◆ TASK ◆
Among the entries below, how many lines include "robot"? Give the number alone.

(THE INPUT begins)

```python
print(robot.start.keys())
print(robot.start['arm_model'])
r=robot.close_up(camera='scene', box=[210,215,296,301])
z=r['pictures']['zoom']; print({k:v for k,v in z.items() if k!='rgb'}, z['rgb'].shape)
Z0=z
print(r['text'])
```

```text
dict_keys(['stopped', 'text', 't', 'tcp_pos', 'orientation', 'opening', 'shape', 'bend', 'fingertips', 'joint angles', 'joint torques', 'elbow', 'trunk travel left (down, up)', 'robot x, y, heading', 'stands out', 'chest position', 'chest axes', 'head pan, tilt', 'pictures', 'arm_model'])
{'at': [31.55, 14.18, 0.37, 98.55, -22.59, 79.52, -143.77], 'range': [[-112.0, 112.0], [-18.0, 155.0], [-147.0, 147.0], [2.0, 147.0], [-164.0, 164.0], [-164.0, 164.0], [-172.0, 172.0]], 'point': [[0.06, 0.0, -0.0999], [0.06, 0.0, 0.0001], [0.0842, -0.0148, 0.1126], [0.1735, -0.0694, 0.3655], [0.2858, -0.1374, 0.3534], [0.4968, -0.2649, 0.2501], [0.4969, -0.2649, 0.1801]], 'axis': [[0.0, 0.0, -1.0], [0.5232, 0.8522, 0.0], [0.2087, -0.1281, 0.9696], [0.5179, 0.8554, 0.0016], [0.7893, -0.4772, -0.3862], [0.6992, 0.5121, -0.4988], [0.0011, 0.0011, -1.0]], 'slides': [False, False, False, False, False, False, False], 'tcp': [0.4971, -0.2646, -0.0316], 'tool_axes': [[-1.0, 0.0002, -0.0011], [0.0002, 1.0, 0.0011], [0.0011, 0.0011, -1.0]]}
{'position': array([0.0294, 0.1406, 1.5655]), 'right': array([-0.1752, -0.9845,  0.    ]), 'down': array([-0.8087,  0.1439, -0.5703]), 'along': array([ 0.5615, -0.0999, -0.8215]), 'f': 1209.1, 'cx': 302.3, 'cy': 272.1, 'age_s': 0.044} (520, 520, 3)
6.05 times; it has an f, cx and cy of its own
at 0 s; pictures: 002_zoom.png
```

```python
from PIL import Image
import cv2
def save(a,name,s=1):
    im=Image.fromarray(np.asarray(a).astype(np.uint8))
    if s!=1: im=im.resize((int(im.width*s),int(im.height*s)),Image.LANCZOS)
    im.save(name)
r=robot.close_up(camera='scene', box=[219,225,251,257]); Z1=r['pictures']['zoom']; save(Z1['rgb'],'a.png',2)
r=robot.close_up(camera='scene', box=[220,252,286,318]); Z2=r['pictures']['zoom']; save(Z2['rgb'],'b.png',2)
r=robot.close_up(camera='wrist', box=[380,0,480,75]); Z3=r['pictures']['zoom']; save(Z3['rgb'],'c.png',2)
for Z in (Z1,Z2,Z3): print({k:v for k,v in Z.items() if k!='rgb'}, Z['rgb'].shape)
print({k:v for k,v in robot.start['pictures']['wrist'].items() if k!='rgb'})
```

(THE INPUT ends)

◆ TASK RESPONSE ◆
8